La ministre de l'Éducation de l'époque, Lisa Thompson, avait même affirmé que ça rendrait les élèves plus « résilients ».

Face au tollé populaire, toutefois, son successeur Stephen Lecce avait annoncé à la fin août, juste avant la rentrée scolaire, que le nombre d'élèves par classe serait finalement de 22,5 en moyenne cette année, tout en maintenant sa cible de 28 élèves pour la fin du mandat du gouvernement.

La nouvelle volte-face du ministre Lecce, qui propose maintenant un plafond moyen de 25 élèves par classe, survient alors que les enseignants du secondaire organisent présentement un vote de grève.

Il faut être deux pour danser, lance le ministre Lecce, qui assure que son gouvernement veut conclure avec les enseignants du secondaire une entente à la table des négociations comme avec les employés de soutien dans les écoles.

La convention collective des enseignants est échue depuis le 31 août.

Les négociations se poursuivent par ailleurs entre la province et l'Association des enseignants franco-ontariens, la Fédération des enseignants de l’élémentaire de l’Ontario et l’Association des enseignants catholiques anglo-ontariens, qui n'ont pas conclu d'entente non plus jusqu'à maintenant pour le renouvellement des conventions collectives.

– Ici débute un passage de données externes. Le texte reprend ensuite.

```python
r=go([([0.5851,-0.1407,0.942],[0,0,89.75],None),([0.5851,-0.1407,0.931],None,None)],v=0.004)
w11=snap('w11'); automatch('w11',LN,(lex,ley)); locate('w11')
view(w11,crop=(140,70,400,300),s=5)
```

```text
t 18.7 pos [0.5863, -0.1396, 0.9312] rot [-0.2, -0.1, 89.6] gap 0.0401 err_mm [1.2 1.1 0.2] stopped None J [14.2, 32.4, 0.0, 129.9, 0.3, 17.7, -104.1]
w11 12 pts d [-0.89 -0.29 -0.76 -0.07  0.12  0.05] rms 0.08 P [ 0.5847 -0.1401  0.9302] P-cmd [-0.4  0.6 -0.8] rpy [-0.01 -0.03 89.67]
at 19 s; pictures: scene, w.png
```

Le président de l’Association des enseignantes et des enseignants franco-ontariens, Rémi Sabourin, a rappelé jeudi que l’augmentation de la taille des classes nuirait aux écoles secondaires francophones.

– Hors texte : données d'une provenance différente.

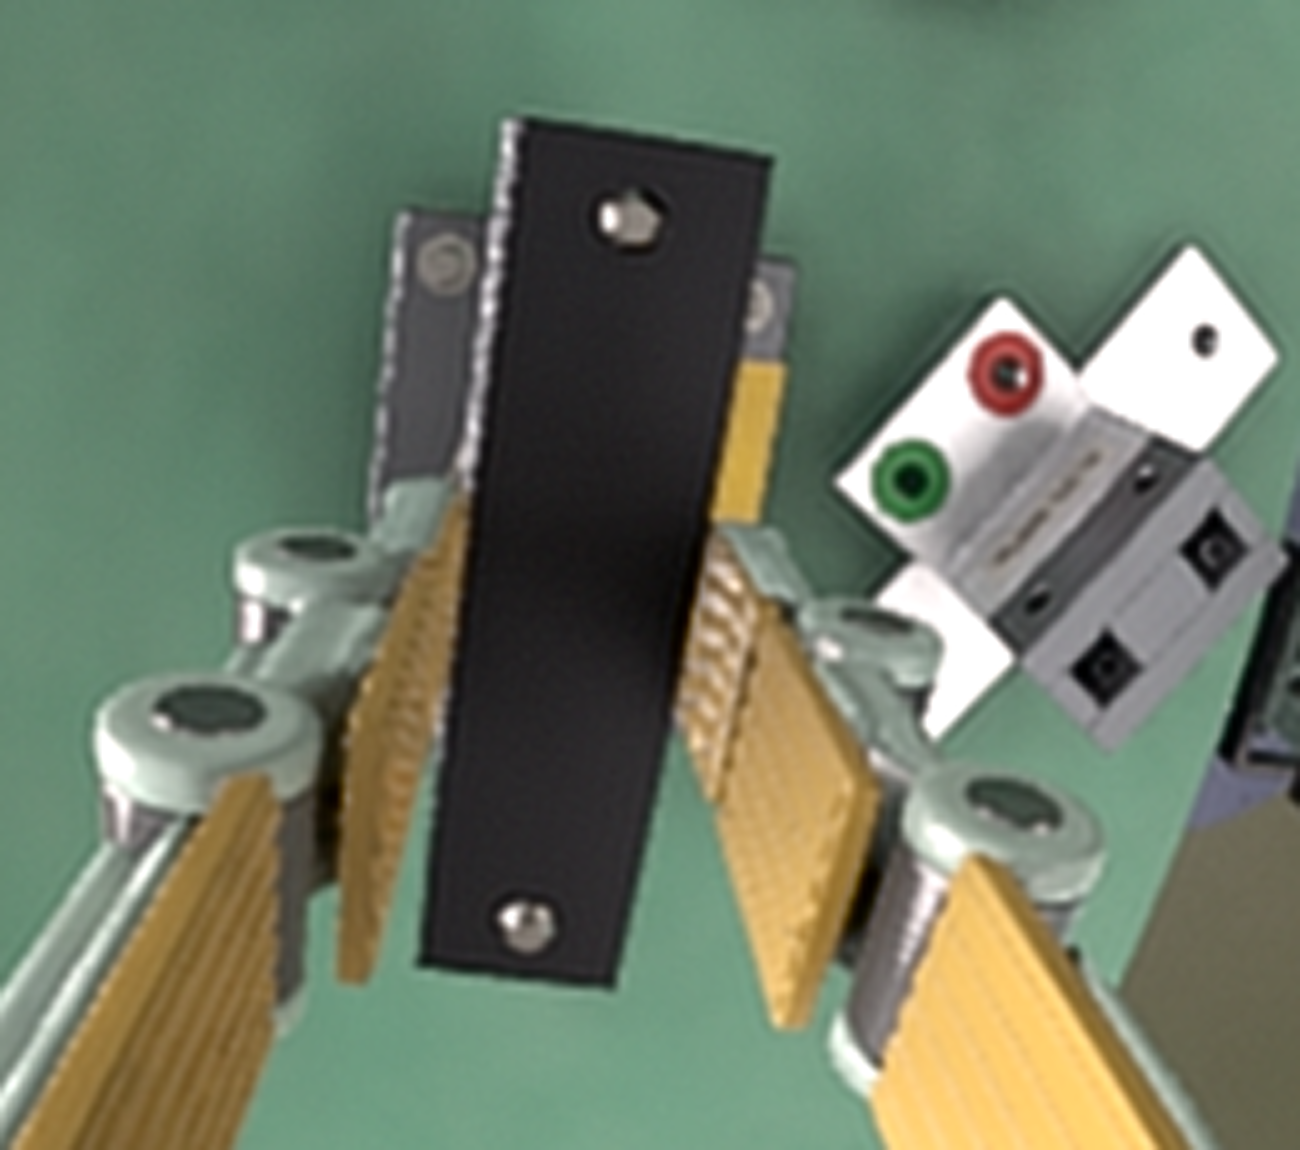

Les mesures concernant la taille de classe, l’apprentissage électronique, ont le potentiel d’affecter la survie même de certaines écoles secondaires parce que quand on augmente le ratio, on diminue l’offre de cours et en diminuant l’offre de cours dans les écoles de langue française, ça rend beaucoup plus difficile pour les élèves de trouver des cours qu’ils aiment. Et du fait même, ils vont peut-être se diriger vers des écoles secondaires anglophones alors pour nous, c’est très important, a-t-il déclaré dans une entrevue à l’Heure de Pointe.

C’est vraiment dommage que le ministre ne semble assumer aucune responsabilité pour des décisions que son gouvernement a fait, et surtout, l’impact néfaste que ça peut avoir sur les conditions d’apprentissage des élèves.

Rémi Sabourin, président de l’Association des enseignantes et des enseignants franco-ontariens

Selon la Fédération des enseignantes-enseignants des écoles secondaires de l'Ontario (FEÉSO), la proposition du gouvernement est pire que son plan initial, car elle supprime également le plafond de la taille des classes, ce qui signifie selon le syndicat qu'il n'y a aucune limite quant à la taille des classes dans lesquelles les élèves de l'Ontario pourraient être entassés.

La FEÉSO déplore également que le gouvernement compte toujours éliminer 5000 postes en enseignement secondaire.